При звуке часов, пробивших двадцать один час (Итальянцы еще сравнительно недавно делили день не на половины по 12 часов, а на все 24 часа, начиная с 6 часов вечера, так что 7 часов утра приходилось на 13 часов, полдень — 18 часов, 6 часов вечера — 24 часа.), я начал просыпаться и почувствовал некоторое беспокойство, не видя никого, кто бы мог принести пищу и необходимые вещи. Казалось бы, что меня могли, по крайней мере, снабдить стулом, хлебом и водой. У меня не было аппетита, но разве это обстоятельство могло быть известно тюремщикам? И никогда еще в жизни я не ощущал во рту такой сухости и горечи. Я тем не менее был уверен, что к концу дня кто-нибудь да явится; но услышав бой часов, бивших двадцать четыре часа, я пришел в бешенство, стучал, ругался, кричал, делая всевозможный шум, какой я только мог делать в моем странном положении. После целого часа такого беснования, не видя никого, не заметив ни малейшего признака, что кто-либо меня услыхал, охваченный тьмой, я закрываю решетку из боязни, чтобы крысы не проникли в мой каземат, и бросаюсь на пол.
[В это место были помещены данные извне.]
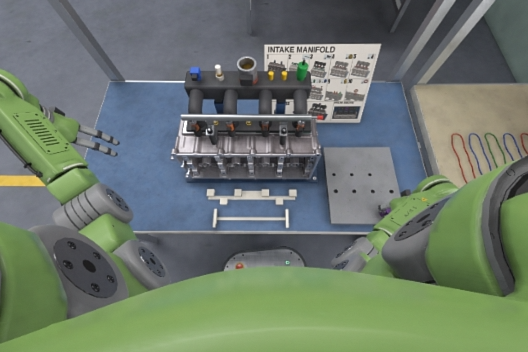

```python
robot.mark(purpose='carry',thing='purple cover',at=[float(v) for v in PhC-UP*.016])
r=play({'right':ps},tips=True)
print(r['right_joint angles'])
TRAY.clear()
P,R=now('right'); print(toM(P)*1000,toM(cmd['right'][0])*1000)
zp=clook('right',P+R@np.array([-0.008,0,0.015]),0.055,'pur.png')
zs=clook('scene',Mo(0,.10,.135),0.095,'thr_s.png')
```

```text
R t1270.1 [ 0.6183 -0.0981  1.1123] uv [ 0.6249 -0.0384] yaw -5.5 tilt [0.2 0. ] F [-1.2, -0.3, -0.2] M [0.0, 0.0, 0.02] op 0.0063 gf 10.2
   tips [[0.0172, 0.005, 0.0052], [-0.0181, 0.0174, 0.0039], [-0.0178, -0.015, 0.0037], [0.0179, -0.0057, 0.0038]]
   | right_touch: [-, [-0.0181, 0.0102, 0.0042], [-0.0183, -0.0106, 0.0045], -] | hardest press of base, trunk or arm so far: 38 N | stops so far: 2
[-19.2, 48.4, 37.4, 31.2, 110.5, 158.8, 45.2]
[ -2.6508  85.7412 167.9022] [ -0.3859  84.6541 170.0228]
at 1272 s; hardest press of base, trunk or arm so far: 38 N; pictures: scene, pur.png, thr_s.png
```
Беспомощное положение, в котором меня оставили, казалось мне неестественным, и я пришел к мысли, что изверги-инквизиторы решили мою смерть. Обозрение того, что я мог сделать, чтобы заслужить такое наказание, не могло быть продолжительным, ибо, вспоминая все самые ничтожные подробности моих поступков, я не нашел никакого преступления. Я был распутник, игрок, смелый краснобай и думал только о том, чтоб наслаждаться настоящею жизнью, но во всем этом я не видел еще государственного преступления. Тем не менее, видя, что со мной обращаются, как с преступником, я с бешенством и отчаянием стал ругать ужасный деспотизм в таких выражениях, которых я здесь не могу повторить. Однако возбуждение ума, голод, дававший себя чувствовать, жажда, причинявшая мне мучения, и твердость пола, на котором я лежал, не помешали природе заявить своих прав, и я заснул.